Cultura para la vida

José Mª Martí.

Reflexionamos a propósito de la efeméride del 25 de marzo, día de la Anunciación e internacional de la Vida, y del 21 de marzo, Día Mundial del Síndrome de Down.

La cultura, propiamente dicha, preserva y hace operativo un fondo común de humanidad. Para ello establece una jerarquía de valores (Vargas Llosa, “Breve discurso sobre la cultura”, 2009). Si alguno merece ser el primero, este es la vida. En el frontispicio de la Sección “De los derechos fundamentales y de las libertades públicas” de la Constitución, figura el artículo 15: “Todos tienen derecho a la vida…”.

La abolición de la pena de muerte, en tiempo de guerra (1995), y la Convención sobre los derechos de las personas con discapacidad (2006) confirmaron la universalidad del derecho a la vida y la obligación de protegerla.

¿Se ha sido coherente y respetuoso con este compromiso? ¿Ha sido plenamente asumido por los dirigentes y las instituciones públicas?
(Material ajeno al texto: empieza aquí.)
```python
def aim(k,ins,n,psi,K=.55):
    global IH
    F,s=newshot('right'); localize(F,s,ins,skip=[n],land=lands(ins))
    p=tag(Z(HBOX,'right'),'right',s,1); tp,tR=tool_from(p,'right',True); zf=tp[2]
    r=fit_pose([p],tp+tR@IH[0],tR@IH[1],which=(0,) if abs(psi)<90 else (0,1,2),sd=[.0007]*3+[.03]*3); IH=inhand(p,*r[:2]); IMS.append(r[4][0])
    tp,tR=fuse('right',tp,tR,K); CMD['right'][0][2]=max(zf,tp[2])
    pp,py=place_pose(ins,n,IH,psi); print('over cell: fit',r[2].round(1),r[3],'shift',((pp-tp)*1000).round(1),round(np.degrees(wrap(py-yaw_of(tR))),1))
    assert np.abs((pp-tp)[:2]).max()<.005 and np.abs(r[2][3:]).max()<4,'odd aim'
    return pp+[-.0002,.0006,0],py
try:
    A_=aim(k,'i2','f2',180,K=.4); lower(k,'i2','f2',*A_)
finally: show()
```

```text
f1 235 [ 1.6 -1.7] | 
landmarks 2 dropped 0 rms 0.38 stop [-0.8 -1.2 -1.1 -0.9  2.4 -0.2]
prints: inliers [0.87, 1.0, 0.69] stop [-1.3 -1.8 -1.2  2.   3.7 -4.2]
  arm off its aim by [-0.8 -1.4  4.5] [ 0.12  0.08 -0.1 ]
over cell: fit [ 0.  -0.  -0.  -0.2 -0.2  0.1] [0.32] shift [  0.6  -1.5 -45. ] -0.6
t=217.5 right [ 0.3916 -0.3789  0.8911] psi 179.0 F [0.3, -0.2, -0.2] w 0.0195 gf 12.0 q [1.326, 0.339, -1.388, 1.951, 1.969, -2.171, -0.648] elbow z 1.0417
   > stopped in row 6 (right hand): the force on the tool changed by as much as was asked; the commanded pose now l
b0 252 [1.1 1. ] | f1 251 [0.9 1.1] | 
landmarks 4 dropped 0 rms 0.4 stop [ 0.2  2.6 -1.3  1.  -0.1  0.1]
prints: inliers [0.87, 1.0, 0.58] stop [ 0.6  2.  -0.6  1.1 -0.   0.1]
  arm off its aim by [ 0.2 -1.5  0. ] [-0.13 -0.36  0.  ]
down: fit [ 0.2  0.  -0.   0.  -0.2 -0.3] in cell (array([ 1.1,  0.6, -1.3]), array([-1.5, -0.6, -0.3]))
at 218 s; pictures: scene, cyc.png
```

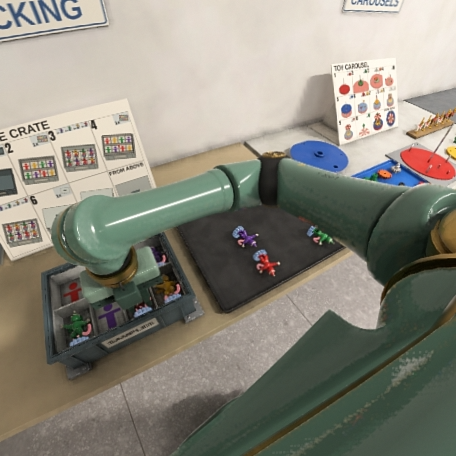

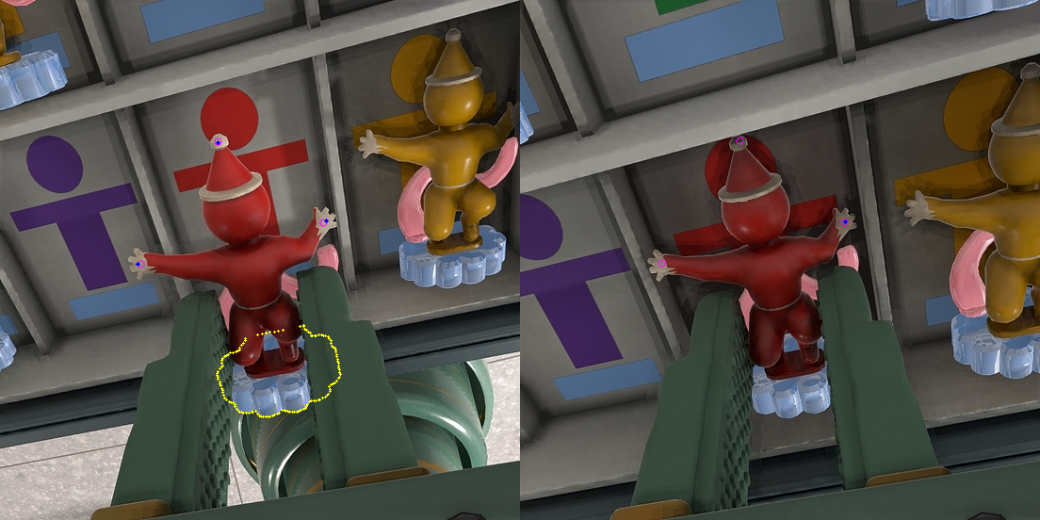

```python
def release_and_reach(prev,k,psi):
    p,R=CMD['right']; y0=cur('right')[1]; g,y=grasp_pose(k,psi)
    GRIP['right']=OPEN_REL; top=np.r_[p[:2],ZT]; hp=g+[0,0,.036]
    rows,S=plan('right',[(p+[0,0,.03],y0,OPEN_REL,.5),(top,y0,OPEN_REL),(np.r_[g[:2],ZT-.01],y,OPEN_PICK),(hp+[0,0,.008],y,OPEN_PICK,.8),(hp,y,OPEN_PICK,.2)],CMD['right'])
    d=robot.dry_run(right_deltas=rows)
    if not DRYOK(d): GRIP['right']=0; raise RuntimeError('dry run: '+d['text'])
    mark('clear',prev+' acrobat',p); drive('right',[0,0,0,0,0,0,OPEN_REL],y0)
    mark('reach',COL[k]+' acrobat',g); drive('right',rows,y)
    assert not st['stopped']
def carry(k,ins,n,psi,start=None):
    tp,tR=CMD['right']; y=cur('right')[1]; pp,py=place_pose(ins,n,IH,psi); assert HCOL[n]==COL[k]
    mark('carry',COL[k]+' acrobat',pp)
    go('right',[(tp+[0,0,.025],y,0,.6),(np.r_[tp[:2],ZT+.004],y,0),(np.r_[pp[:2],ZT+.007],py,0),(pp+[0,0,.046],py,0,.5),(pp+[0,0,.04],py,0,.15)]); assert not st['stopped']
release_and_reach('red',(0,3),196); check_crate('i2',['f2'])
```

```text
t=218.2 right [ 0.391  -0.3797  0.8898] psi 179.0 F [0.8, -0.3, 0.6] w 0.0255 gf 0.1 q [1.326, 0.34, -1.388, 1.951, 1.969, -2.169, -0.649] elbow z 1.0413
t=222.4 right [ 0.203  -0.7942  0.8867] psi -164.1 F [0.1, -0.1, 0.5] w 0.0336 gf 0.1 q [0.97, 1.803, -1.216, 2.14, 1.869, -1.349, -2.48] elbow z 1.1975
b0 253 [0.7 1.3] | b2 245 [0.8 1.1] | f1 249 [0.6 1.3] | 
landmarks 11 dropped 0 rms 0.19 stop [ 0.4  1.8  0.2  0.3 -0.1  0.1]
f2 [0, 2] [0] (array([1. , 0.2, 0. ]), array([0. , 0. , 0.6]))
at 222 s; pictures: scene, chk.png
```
Aparentemente la sensibilidad hacia la vida ha crecido. El Congreso aprobó la Proposición No de Ley de apoyo al Proyecto Gran Simio (25 junio 2008) que les reconoce los derechos a la vida y a la libertad. Y el pasado 16 de marzo suscribió el Convenio europeo sobre protección de animales de compañía (1987), sin la reserva sobre el corte de la cola de cachorros. La preocupación por las condiciones de la vida se expande. Verbigracia, Reglamento (CE) nº 1/2005 relativo a la protección de los animales durante el transporte y las operaciones conexas, y la Directiva 2003/15/CE que introdujo disposiciones relativas a los ensayos con animales en la Directiva 76/768/CEE sobre cosméticos. Con ello se generaliza la prohibición de experimentación con animales en la Unión para los productos e ingredientes cosméticos, y su comercialización, cuando se amparen tales prácticas (efectiva, 11 marzo 2013). Asimismo, las Comunidades Autónomas han restringido los espectáculos taurinos o la exhibición de animales, vgr., la Ley 28/2010, de Cataluña que prohíbe “los espectáculos taurinos de cualquier modalidad que tengan lugar dentro o fuera de las plazas de toros…” (anulado, por STC 177/2016).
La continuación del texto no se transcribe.